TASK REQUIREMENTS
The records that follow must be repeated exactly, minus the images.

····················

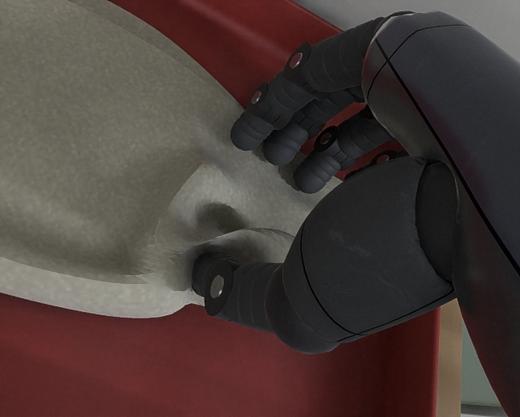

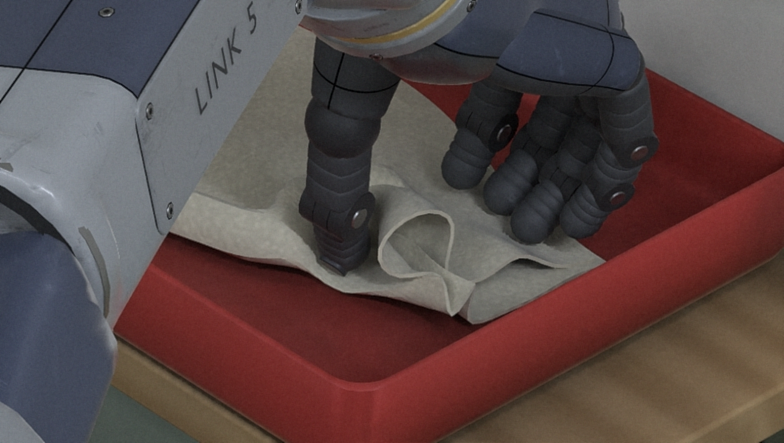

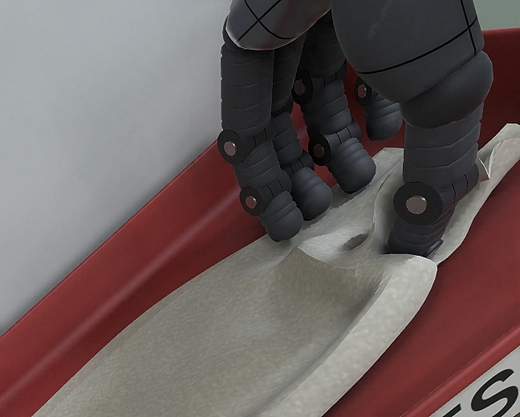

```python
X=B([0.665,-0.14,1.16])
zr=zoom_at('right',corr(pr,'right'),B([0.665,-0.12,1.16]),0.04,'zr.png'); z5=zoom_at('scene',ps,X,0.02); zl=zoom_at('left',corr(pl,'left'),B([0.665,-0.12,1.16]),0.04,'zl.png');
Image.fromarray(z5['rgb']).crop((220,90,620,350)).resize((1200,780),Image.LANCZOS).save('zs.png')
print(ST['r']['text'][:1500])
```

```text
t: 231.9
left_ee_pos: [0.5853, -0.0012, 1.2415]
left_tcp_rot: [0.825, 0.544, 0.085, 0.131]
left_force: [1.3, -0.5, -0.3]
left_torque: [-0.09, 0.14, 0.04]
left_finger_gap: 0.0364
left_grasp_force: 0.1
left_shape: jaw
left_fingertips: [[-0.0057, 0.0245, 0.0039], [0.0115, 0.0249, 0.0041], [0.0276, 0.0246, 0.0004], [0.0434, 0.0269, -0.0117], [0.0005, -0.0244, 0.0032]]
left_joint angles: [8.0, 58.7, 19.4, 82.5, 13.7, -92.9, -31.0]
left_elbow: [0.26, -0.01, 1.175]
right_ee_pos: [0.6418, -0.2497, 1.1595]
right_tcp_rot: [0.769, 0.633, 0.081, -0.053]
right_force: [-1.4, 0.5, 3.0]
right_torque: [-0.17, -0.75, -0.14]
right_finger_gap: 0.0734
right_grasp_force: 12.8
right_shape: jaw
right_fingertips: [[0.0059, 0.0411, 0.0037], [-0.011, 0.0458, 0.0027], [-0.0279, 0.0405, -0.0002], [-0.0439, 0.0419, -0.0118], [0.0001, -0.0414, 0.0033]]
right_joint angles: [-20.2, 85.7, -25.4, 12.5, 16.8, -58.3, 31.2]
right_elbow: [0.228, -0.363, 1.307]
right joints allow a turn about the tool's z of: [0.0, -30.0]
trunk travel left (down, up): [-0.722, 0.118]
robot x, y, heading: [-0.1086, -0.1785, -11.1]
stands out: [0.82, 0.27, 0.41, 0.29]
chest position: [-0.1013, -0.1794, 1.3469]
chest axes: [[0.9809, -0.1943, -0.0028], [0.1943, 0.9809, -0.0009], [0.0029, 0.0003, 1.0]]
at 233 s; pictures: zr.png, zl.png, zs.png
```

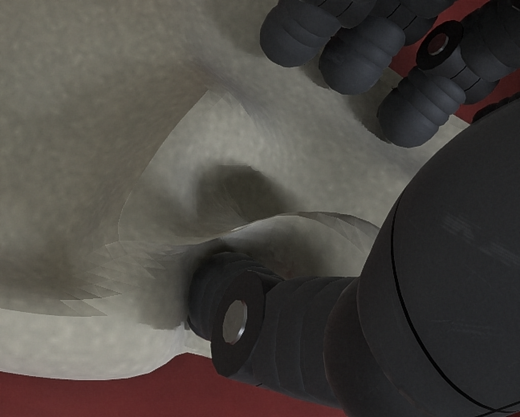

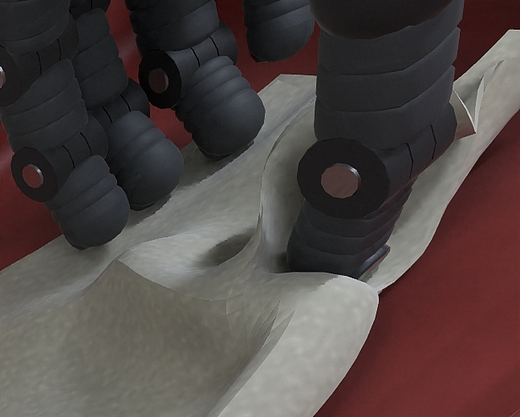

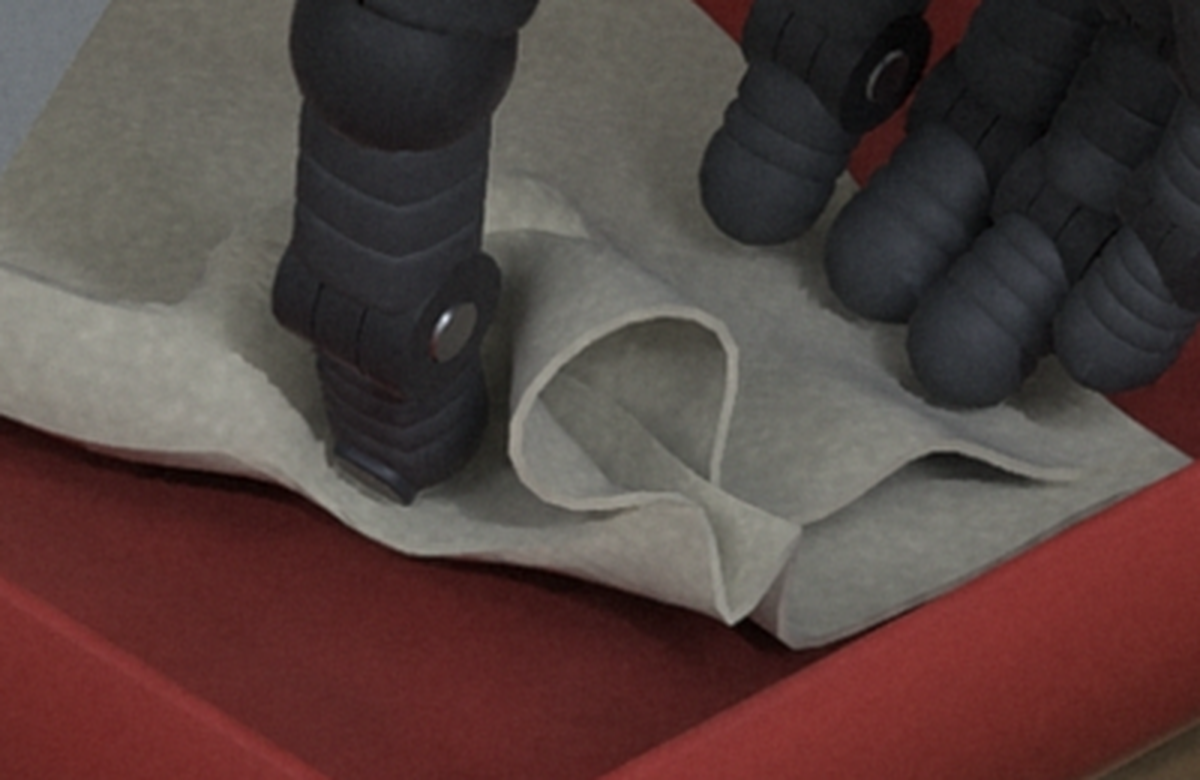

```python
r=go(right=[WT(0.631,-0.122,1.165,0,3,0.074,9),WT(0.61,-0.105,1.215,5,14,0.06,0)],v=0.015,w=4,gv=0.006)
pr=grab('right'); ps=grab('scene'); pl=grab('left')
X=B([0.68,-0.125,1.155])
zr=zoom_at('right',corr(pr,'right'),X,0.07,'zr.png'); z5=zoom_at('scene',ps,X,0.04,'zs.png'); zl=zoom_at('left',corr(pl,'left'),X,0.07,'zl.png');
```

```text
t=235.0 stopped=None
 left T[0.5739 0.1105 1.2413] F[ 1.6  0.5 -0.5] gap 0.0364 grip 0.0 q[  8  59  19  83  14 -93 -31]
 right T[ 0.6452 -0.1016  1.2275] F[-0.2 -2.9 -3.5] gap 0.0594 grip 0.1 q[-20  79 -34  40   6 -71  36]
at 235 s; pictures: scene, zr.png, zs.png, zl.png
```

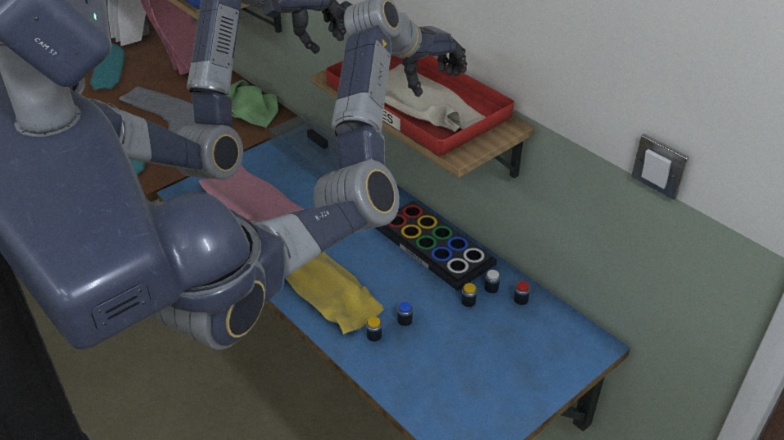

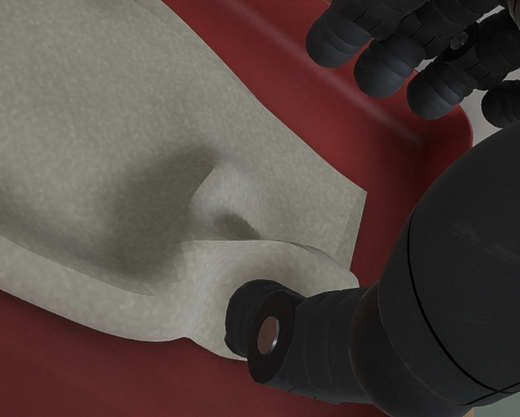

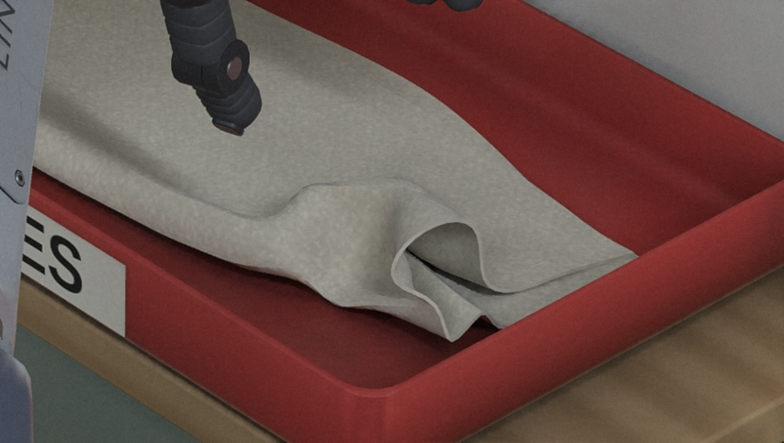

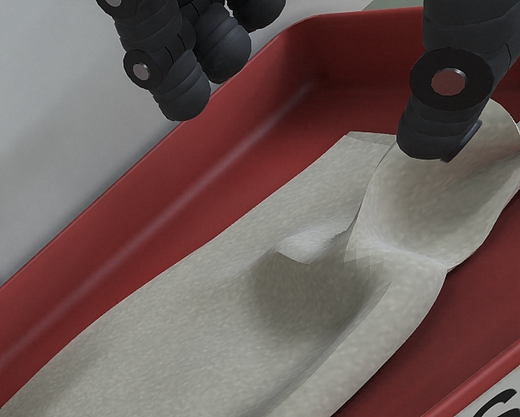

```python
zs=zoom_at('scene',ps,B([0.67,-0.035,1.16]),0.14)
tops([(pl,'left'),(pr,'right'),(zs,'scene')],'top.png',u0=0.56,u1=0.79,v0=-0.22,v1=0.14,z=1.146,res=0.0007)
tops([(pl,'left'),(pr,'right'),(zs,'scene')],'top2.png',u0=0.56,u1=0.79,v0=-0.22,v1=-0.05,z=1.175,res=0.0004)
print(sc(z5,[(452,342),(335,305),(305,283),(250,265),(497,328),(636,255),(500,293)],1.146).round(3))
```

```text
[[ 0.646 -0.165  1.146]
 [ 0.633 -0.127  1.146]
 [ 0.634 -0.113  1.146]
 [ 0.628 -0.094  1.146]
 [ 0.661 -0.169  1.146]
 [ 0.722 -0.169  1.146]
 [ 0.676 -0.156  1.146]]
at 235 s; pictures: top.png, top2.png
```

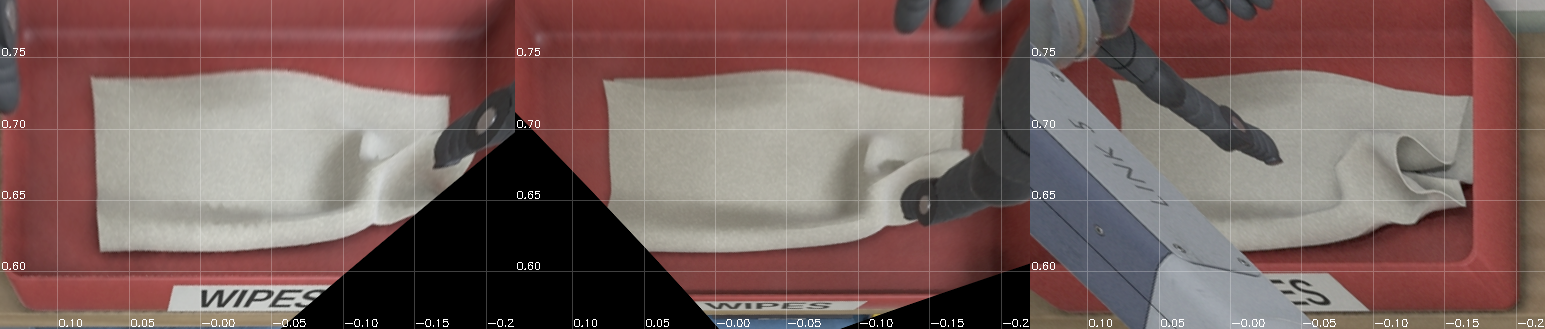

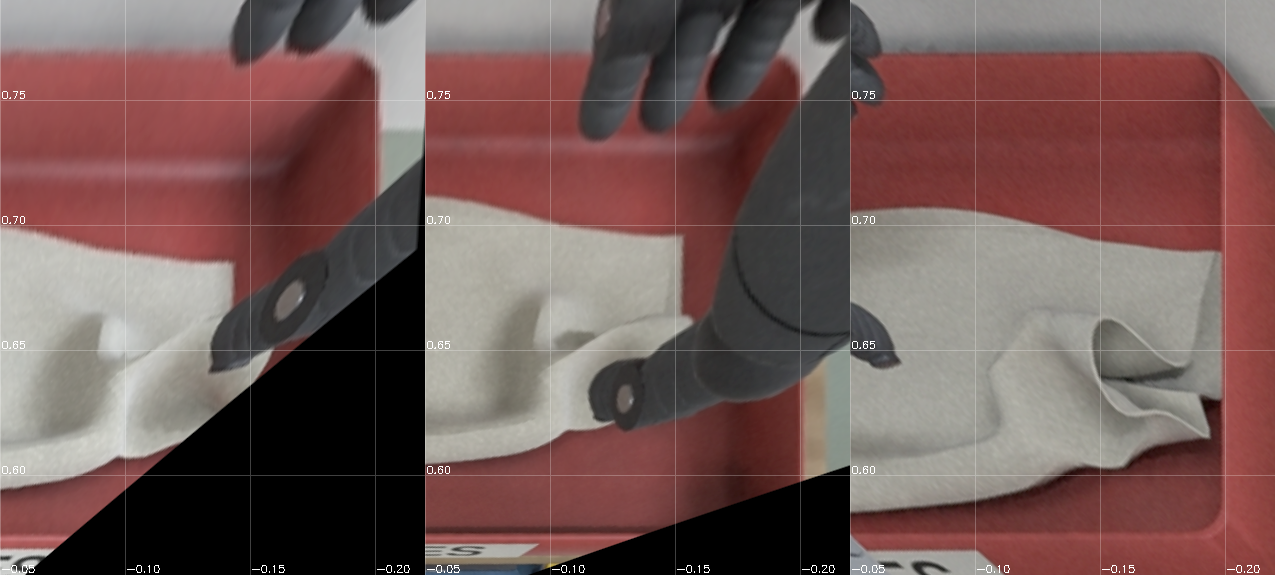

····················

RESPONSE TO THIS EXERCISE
```python
X=B([0.665,-0.14,1.16])
zr=zoom_at('right',corr(pr,'right'),B([0.665,-0.12,1.16]),0.04,'zr.png'); z5=zoom_at('scene',ps,X,0.02); zl=zoom_at('left',corr(pl,'left'),B([0.665,-0.12,1.16]),0.04,'zl.png');
Image.fromarray(z5['rgb']).crop((220,90,620,350)).resize((1200,780),Image.LANCZOS).save('zs.png')
print(ST['r']['text'][:1500])
```

```text
t: 231.9
left_ee_pos: [0.5853, -0.0012, 1.2415]
left_tcp_rot: [0.825, 0.544, 0.085, 0.131]
left_force: [1.3, -0.5, -0.3]
left_torque: [-0.09, 0.14, 0.04]
left_finger_gap: 0.0364
left_grasp_force: 0.1
left_shape: jaw
left_fingertips: [[-0.0057, 0.0245, 0.0039], [0.0115, 0.0249, 0.0041], [0.0276, 0.0246, 0.0004], [0.0434, 0.0269, -0.0117], [0.0005, -0.0244, 0.0032]]
left_joint angles: [8.0, 58.7, 19.4, 82.5, 13.7, -92.9, -31.0]
left_elbow: [0.26, -0.01, 1.175]
right_ee_pos: [0.6418, -0.2497, 1.1595]
right_tcp_rot: [0.769, 0.633, 0.081, -0.053]
right_force: [-1.4, 0.5, 3.0]
right_torque: [-0.17, -0.75, -0.14]
right_finger_gap: 0.0734
right_grasp_force: 12.8
right_shape: jaw
right_fingertips: [[0.0059, 0.0411, 0.0037], [-0.011, 0.0458, 0.0027], [-0.0279, 0.0405, -0.0002], [-0.0439, 0.0419, -0.0118], [0.0001, -0.0414, 0.0033]]
right_joint angles: [-20.2, 85.7, -25.4, 12.5, 16.8, -58.3, 31.2]
right_elbow: [0.228, -0.363, 1.307]
right joints allow a turn about the tool's z of: [0.0, -30.0]
trunk travel left (down, up): [-0.722, 0.118]
robot x, y, heading: [-0.1086, -0.1785, -11.1]
stands out: [0.82, 0.27, 0.41, 0.29]
chest position: [-0.1013, -0.1794, 1.3469]
chest axes: [[0.9809, -0.1943, -0.0028], [0.1943, 0.9809, -0.0009], [0.0029, 0.0003, 1.0]]
at 233 s; pictures: zr.png, zl.png, zs.png
```




```python
r=go(right=[WT(0.631,-0.122,1.165,0,3,0.074,9),WT(0.61,-0.105,1.215,5,14,0.06,0)],v=0.015,w=4,gv=0.006)
pr=grab('right'); ps=grab('scene'); pl=grab('left')
X=B([0.68,-0.125,1.155])
zr=zoom_at('right',corr(pr,'right'),X,0.07,'zr.png'); z5=zoom_at('scene',ps,X,0.04,'zs.png'); zl=zoom_at('left',corr(pl,'left'),X,0.07,'zl.png');
```

```text
t=235.0 stopped=None
 left T[0.5739 0.1105 1.2413] F[ 1.6  0.5 -0.5] gap 0.0364 grip 0.0 q[  8  59  19  83  14 -93 -31]
 right T[ 0.6452 -0.1016  1.2275] F[-0.2 -2.9 -3.5] gap 0.0594 grip 0.1 q[-20  79 -34  40   6 -71  36]
at 235 s; pictures: scene, zr.png, zs.png, zl.png
```





```python
zs=zoom_at('scene',ps,B([0.67,-0.035,1.16]),0.14)
tops([(pl,'left'),(pr,'right'),(zs,'scene')],'top.png',u0=0.56,u1=0.79,v0=-0.22,v1=0.14,z=1.146,res=0.0007)
tops([(pl,'left'),(pr,'right'),(zs,'scene')],'top2.png',u0=0.56,u1=0.79,v0=-0.22,v1=-0.05,z=1.175,res=0.0004)
print(sc(z5,[(452,342),(335,305),(305,283),(250,265),(497,328),(636,255),(500,293)],1.146).round(3))
```

```text
[[ 0.646 -0.165  1.146]
 [ 0.633 -0.127  1.146]
 [ 0.634 -0.113  1.146]
 [ 0.628 -0.094  1.146]
 [ 0.661 -0.169  1.146]
 [ 0.722 -0.169  1.146]
 [ 0.676 -0.156  1.146]]
at 235 s; pictures: top.png, top2.png
```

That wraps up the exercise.